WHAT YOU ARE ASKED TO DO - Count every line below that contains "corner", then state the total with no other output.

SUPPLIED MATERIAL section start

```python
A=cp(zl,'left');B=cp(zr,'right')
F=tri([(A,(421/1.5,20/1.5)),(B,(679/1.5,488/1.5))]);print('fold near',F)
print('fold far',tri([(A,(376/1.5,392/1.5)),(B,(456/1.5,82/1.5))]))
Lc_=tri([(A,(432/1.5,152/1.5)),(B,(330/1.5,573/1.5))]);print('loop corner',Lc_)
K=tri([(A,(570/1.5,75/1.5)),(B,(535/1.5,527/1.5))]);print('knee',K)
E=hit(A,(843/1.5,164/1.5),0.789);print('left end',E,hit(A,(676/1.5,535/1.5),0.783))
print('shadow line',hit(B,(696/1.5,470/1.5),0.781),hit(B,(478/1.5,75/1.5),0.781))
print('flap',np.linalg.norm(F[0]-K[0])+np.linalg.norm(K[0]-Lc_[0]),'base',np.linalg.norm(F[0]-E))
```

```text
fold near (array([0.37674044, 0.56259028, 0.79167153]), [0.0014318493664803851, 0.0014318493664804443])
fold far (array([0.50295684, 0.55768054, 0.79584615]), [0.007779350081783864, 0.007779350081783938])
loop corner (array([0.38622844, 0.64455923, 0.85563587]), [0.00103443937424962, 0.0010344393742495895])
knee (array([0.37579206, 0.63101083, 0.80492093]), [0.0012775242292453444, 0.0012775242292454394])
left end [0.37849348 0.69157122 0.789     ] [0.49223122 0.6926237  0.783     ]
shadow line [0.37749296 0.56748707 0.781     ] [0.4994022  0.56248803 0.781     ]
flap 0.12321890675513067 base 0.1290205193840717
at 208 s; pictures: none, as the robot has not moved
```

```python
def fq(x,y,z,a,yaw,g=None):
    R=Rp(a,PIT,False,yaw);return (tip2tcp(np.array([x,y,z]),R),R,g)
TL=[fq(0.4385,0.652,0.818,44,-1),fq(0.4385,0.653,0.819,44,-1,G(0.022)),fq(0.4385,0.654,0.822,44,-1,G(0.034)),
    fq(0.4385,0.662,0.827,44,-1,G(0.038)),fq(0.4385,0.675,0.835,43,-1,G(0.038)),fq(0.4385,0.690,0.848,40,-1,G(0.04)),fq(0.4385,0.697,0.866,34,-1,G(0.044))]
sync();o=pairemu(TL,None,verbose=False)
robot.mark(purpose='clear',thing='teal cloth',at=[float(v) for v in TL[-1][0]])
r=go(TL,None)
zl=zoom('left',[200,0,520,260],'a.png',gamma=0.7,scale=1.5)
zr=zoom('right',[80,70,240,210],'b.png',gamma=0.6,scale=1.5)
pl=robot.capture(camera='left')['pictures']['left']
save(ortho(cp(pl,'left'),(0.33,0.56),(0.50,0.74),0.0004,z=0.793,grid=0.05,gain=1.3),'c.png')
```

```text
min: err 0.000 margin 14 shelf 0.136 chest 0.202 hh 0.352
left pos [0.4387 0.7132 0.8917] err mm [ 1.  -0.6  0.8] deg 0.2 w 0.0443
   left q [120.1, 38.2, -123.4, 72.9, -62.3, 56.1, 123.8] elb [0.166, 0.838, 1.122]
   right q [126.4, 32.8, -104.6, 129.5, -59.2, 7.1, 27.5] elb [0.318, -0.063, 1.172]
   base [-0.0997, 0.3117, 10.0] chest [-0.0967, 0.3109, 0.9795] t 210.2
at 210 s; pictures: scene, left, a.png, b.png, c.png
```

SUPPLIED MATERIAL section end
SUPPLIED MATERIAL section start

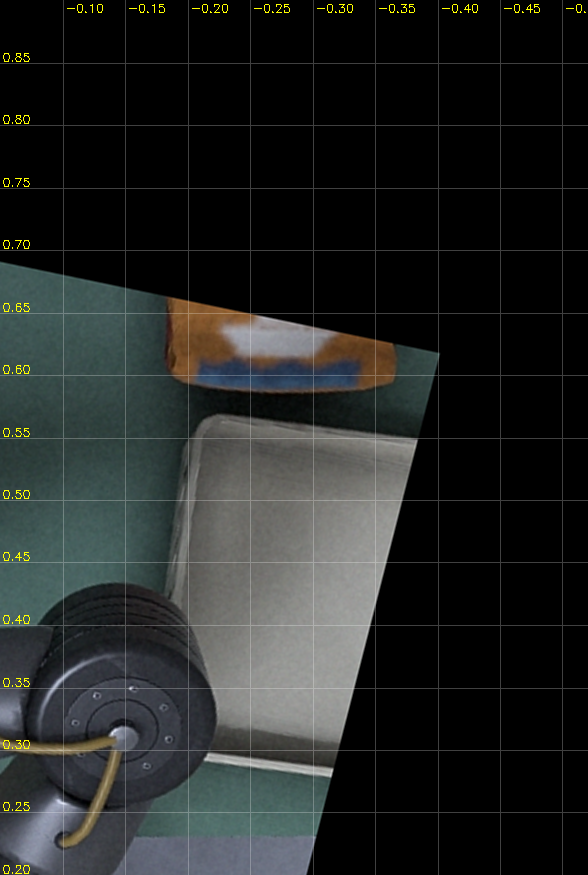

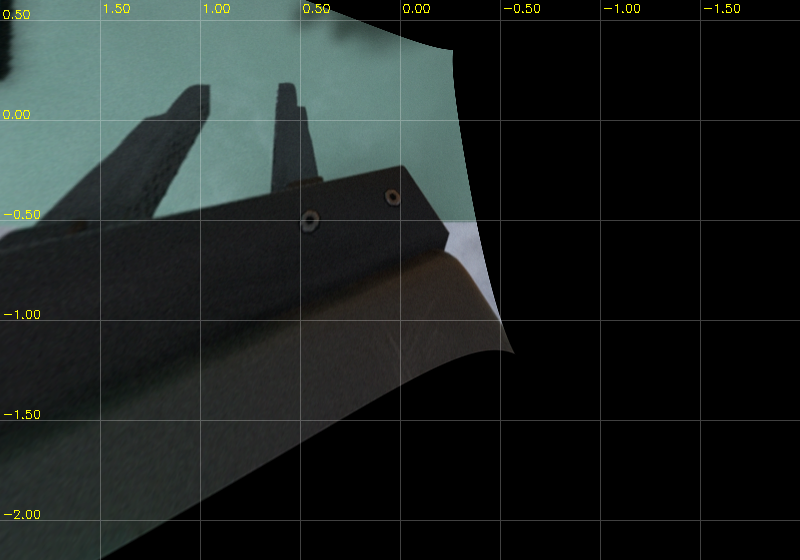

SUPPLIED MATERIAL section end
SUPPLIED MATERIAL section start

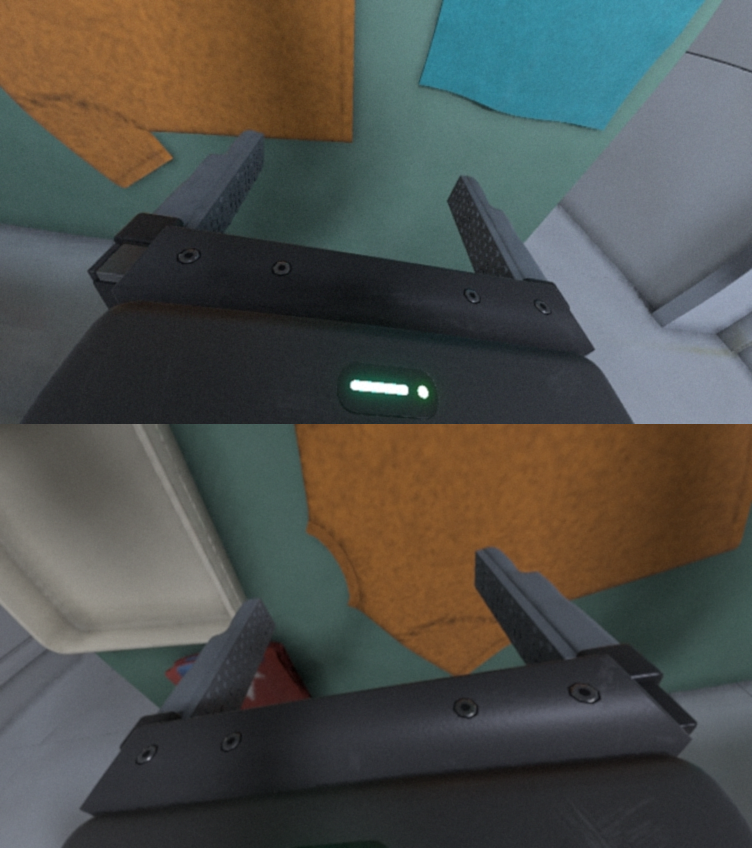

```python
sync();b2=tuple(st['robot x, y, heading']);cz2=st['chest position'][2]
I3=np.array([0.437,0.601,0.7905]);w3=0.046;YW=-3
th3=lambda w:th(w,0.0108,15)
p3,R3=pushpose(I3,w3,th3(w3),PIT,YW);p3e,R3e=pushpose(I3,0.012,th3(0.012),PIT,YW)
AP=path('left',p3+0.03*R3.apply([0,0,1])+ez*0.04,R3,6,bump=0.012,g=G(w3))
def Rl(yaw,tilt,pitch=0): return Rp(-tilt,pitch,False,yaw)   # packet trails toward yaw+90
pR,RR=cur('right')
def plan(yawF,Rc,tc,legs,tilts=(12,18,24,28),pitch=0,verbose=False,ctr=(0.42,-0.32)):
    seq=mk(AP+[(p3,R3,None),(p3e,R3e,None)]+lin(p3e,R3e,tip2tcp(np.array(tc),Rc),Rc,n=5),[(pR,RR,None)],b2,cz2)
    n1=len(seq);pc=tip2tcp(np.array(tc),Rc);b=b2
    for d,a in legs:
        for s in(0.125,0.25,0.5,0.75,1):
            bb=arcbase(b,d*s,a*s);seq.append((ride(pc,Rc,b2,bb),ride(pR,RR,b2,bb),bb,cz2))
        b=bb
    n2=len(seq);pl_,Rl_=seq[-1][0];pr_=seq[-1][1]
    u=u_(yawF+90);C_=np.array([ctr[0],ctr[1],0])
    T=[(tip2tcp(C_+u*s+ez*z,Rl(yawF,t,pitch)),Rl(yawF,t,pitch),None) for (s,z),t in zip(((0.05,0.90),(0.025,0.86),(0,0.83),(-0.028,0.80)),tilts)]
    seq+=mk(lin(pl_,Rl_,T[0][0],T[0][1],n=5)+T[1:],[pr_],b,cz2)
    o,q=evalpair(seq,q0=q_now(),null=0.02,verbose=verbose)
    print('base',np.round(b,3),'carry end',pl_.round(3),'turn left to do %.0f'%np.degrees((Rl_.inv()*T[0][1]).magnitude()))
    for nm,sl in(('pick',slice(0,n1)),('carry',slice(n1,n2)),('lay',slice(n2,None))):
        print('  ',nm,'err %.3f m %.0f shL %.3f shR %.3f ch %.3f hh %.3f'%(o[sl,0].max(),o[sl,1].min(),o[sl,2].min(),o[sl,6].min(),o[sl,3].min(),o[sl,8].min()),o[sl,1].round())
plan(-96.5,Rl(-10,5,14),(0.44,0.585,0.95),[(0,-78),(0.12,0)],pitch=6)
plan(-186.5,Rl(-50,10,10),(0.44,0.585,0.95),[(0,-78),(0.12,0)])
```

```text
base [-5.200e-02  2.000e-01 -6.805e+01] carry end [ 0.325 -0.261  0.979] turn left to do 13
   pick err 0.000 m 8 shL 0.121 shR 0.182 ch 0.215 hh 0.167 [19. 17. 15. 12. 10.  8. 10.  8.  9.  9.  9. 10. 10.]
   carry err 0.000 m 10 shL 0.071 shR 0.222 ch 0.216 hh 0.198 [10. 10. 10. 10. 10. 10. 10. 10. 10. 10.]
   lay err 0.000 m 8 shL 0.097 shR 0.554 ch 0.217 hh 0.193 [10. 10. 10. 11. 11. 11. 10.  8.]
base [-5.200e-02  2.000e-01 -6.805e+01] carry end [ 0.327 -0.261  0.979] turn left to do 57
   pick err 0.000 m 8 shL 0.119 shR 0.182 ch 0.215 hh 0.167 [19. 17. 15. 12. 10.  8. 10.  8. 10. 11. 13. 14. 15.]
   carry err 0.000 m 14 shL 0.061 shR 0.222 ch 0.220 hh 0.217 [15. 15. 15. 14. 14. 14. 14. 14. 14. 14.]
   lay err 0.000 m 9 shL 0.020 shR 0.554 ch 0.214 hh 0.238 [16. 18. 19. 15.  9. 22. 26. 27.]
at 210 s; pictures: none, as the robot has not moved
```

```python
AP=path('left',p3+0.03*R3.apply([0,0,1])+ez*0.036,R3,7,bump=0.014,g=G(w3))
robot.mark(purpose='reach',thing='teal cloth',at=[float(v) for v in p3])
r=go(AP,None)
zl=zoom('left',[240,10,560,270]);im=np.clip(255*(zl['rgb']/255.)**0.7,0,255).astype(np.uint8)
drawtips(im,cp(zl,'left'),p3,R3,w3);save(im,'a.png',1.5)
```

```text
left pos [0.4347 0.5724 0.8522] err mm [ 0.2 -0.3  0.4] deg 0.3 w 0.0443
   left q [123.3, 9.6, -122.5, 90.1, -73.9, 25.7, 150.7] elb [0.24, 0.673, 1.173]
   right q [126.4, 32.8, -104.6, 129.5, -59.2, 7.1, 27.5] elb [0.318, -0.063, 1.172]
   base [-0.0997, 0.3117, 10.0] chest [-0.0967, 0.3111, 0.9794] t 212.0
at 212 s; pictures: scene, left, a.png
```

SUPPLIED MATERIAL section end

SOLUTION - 2